Edena mungkin mengatakan pada dirinya sendiri kalau ia sudah lelah. Sudah menyerah dan pasrah akan hidupnya yang sekarang ini, akan tetapi berlari dari sarang buaya dan masuk ke sarang singa, bukanlah sesuatu yang Edena inginkan.
Mungkin sesekali Edena akan mengikuti permainannya, dan sesekali juga tidak.
Lengan besar Zirad masih mengurungnya. Menyalurkan hangat dari dingin yang Edena rasakan selama bertahun-tahun. Nafasnya sangat teratur. Dia pasti sudah benar-benar terlelap. Limosin hitam ini juga tidak kunjung berhenti.
Sebenarnya mereka mau ke mana?
Edena melihat sebuah kulkas di ujung kirinya. Kulkas kecil yang Edena yakini ada seteguk air dingin di sana.

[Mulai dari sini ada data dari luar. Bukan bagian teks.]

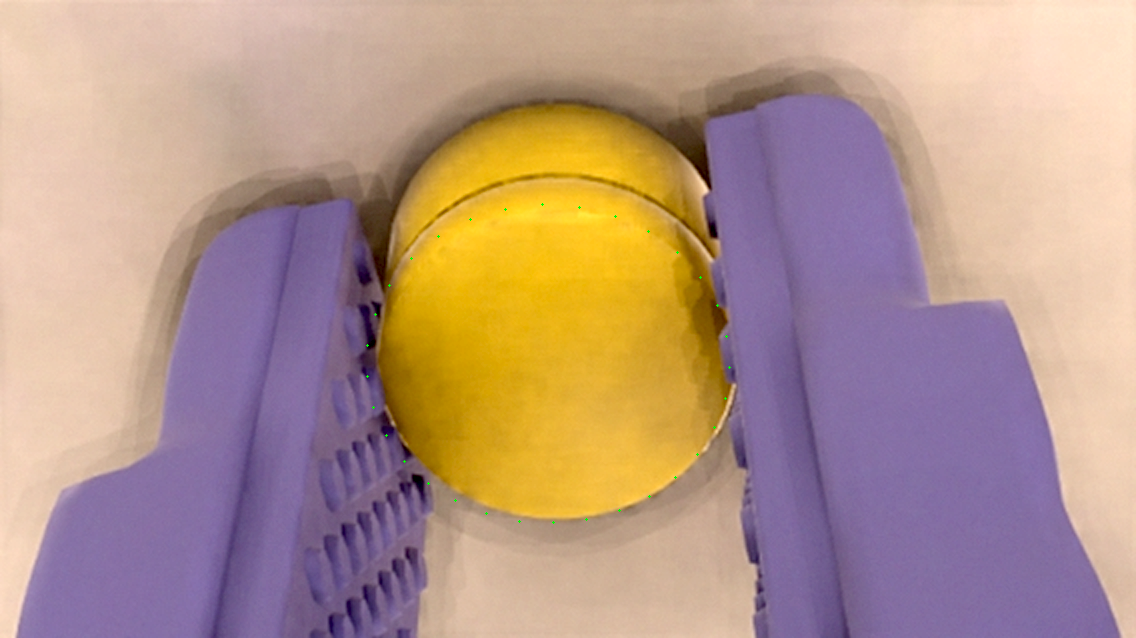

Edena haus. Kerongkongannya sama sekali tak terkena cairan dari semalam. Jujur, meski di kamarnya itu selalu tersedia segalanya, Edena tak pernah sekalipun menyentuhnya. Apalagi makanan.
Siapa yang tahu kalau makanan itu diracuni?
Edena mencoba menggerakkan lengan besar Zirad di perutnya. Pelan sekali. “Haduh, dia ini gajah apa badak? Lengannya saja berat.”
“Nggh ... kau mau ke mana Deyana?”
Tubuh Edena langsung menegang. Terkejut mendengar penuturan Zirad.
“A—aku ingin minum. Aku haus. Lepaskan dulu lenganmu ini.”
“Dan kau akan pergi lagi, Deyana? Aku lelah berlari bersamamu. Bisakah kita istirahat saja?”
“Ya, ya baiklah.” Edena mendesah lesu. Orang mengigau ini ... menyusahkan sekali. Tidak dalam kesadarannya atau sedang tidur, tetap saja menyebalkan.
“Boleh kutanya sesuatu?”
Lama tak ada jawaban, lalu terdengar suara pelan, “Apa?”
Oh, dia benar-benar terjaga ternyata.
“Kita mau kemana? Dan ... siapa namamu?”
“Kita akan ke suatu tempat.” Zirad menggesek kepalanya di bahu Edena. Menyamankan diri. “Panggil saja aku Zirad.”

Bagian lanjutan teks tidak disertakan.